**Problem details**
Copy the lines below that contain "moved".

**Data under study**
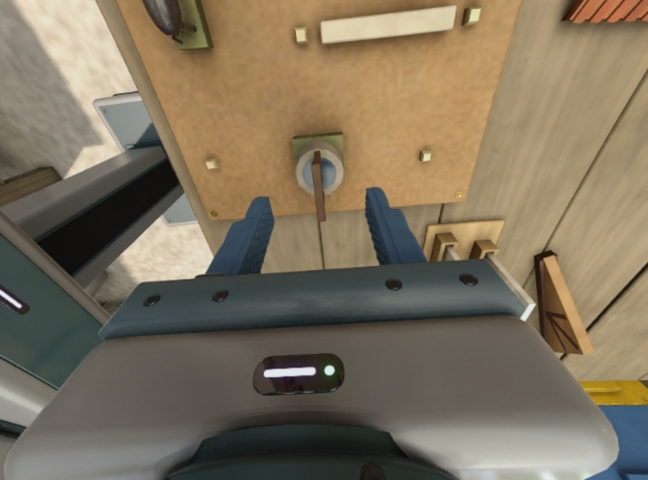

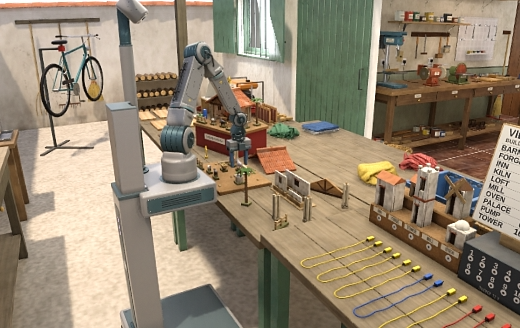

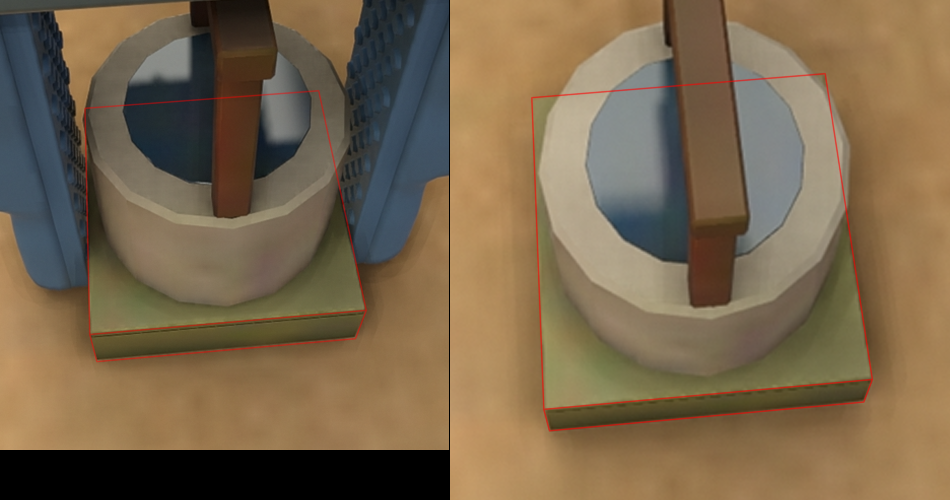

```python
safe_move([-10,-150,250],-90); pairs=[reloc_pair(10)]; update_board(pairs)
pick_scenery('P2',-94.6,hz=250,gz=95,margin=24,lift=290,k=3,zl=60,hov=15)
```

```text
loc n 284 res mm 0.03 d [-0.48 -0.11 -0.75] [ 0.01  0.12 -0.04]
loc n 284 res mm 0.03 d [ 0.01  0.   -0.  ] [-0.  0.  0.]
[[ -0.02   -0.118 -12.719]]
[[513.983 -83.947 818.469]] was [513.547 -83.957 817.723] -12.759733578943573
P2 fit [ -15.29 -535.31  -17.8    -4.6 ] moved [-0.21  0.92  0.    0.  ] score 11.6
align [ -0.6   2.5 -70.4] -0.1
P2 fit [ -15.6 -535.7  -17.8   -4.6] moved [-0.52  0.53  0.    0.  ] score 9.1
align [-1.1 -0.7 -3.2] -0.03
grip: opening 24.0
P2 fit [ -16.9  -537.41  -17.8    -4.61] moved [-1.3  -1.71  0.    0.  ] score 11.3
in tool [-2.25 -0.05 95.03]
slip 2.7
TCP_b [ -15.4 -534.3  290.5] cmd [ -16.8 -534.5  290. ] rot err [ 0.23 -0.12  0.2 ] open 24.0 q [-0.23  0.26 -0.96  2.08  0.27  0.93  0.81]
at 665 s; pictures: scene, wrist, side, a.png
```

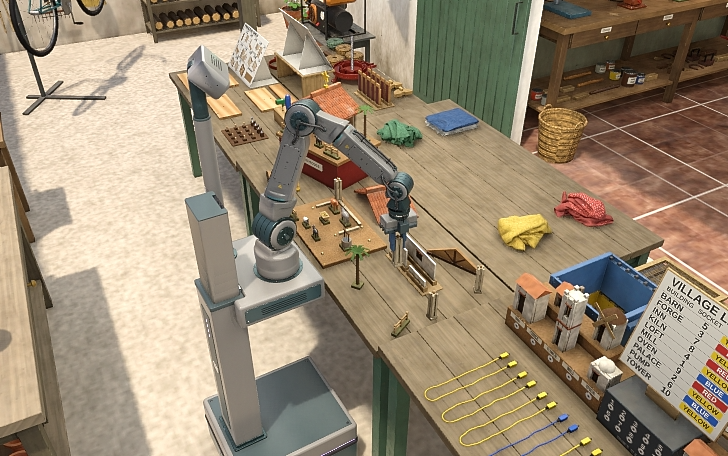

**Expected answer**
P2 fit [ -15.29 -535.31  -17.8    -4.6 ] moved [-0.21  0.92  0.    0.  ] score 11.6
P2 fit [ -15.6 -535.7  -17.8   -4.6] moved [-0.52  0.53  0.    0.  ] score 9.1
P2 fit [ -16.9  -537.41  -17.8    -4.61] moved [-1.3  -1.71  0.    0.  ] score 11.3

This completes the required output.